Walking up the pier they argued over how to split the catch. Alvarado pointed out that it was his cooler. Cocoa Jerry pointed out that he’d supplied the ice and done all the gutting and cutting. Karl, who had boated only a few small ladyfish, kept his mouth shut.

“How about we roll dice?” Cocoa Jerry suggested. “Winner take all.”

Alvarado said he’d rather eat steak anyway and why didn’t they go on over to Bummy’s, see what they could peddle to the early morning jar heads.

Winter in Gibsonton meant party time. The carnies were on hiatus, filling dead time with noise and fast motion. There were card games, pancake suppers, dances at the Independent Showman’s Hall. And there was drinking, lots of it. The bars were always full of glowing folks exchanging lies and confessions, sighs and professions of love. Marriages broke and reformed in a matter of hours, lives were threatened and memories erased. Uncoverable wagers were made on the eye color of the next person to come through the door. And if all else failed, there was always shop talk, prospects for the upcoming season to be discussed and, inevitably, lamented. “When I came up there was two, three times as many shows goin’ as now. It’s the damn television that’s killin’ us.”

Bummy’s jukebox was sending out steel guitar breakfast music as Alvarado tugged the cooler inside and sat down on top of it, his head in his hands. Doc up in Tampa had told him he’d better slow down or one day his valves would blow out.
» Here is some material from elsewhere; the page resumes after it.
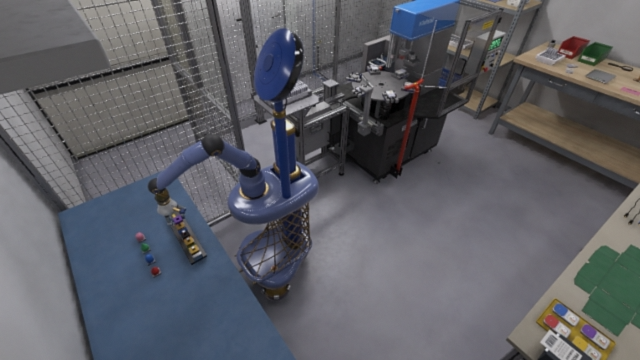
Karl arrived with a roll of aluminum foil (he’d left Cocoa Jerry heaving into the dumpster behind the market) and the two of them worked their way from stool to stool down the bar, hawking fillets.

“Not outta the water two hours,” Karl said, wrapping four pieces of snapper for Elsa Spitz, Queen of the Midgets. “Got all your vitamins.”

“I’m buying for my cats,” Elsa said, raking him with the same imperious sneer she gave the gawks from her little linoleum platform in the freak tent of Yester’s Family Circus.

“I been up all night, don’t go busting my chops now.” Alvarado was getting hassled over price a few feet down the line.

“It’s fuckin’ food is all, ain’t no investment. I’ll give you five bucks for that lot.”

“We didn’t catch these babies off the rocks, amigo. Kearny don’t take you out to the deep water for nothing, you know what I’m saying?”

“Ah … You dickhead.” But he came up with the seven fifty out of his change on the bar.